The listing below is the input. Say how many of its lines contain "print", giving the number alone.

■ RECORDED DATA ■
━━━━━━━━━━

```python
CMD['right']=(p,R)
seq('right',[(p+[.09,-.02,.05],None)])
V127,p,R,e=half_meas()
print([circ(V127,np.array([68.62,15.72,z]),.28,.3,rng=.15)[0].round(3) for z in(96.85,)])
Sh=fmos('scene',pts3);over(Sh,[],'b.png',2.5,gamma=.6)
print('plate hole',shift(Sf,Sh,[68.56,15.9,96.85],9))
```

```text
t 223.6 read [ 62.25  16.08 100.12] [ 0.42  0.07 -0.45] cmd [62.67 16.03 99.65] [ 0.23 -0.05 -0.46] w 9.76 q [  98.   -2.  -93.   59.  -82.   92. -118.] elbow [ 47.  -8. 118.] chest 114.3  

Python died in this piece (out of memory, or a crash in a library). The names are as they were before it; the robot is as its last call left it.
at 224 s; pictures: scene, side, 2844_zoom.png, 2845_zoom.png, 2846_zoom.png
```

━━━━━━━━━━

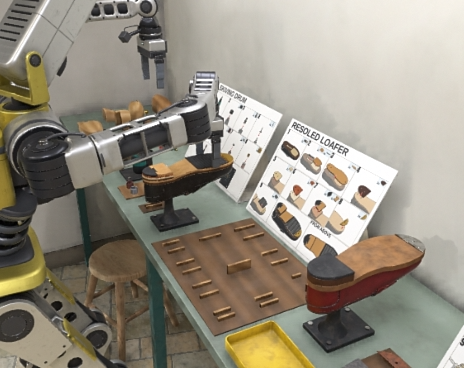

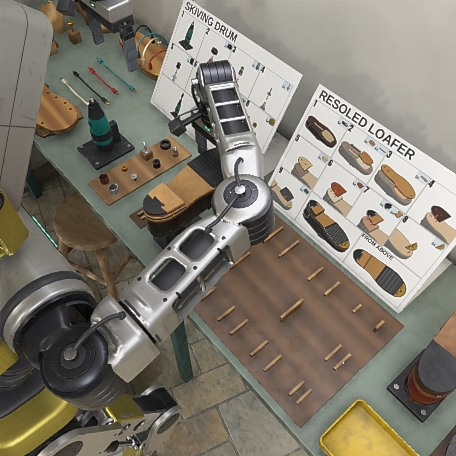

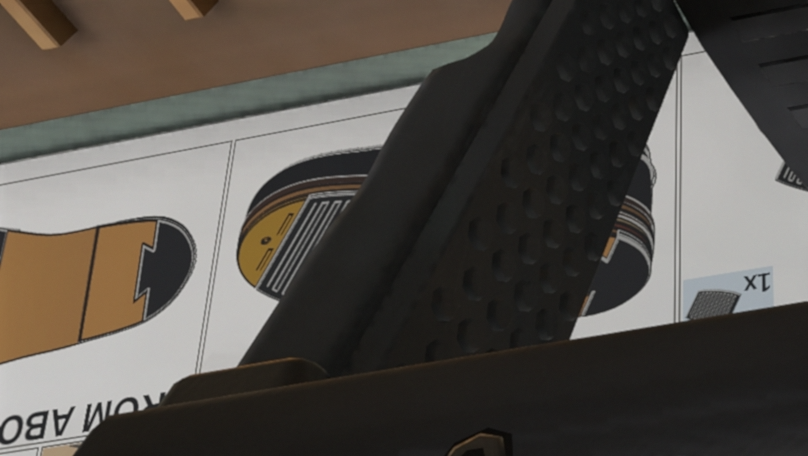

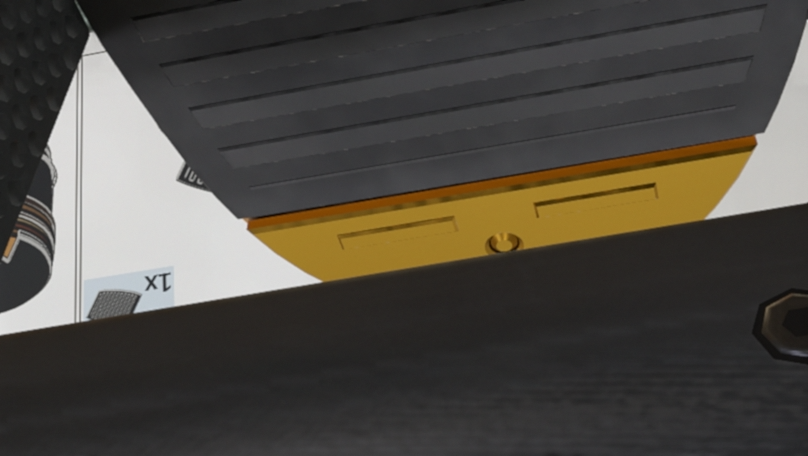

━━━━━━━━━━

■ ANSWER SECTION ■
2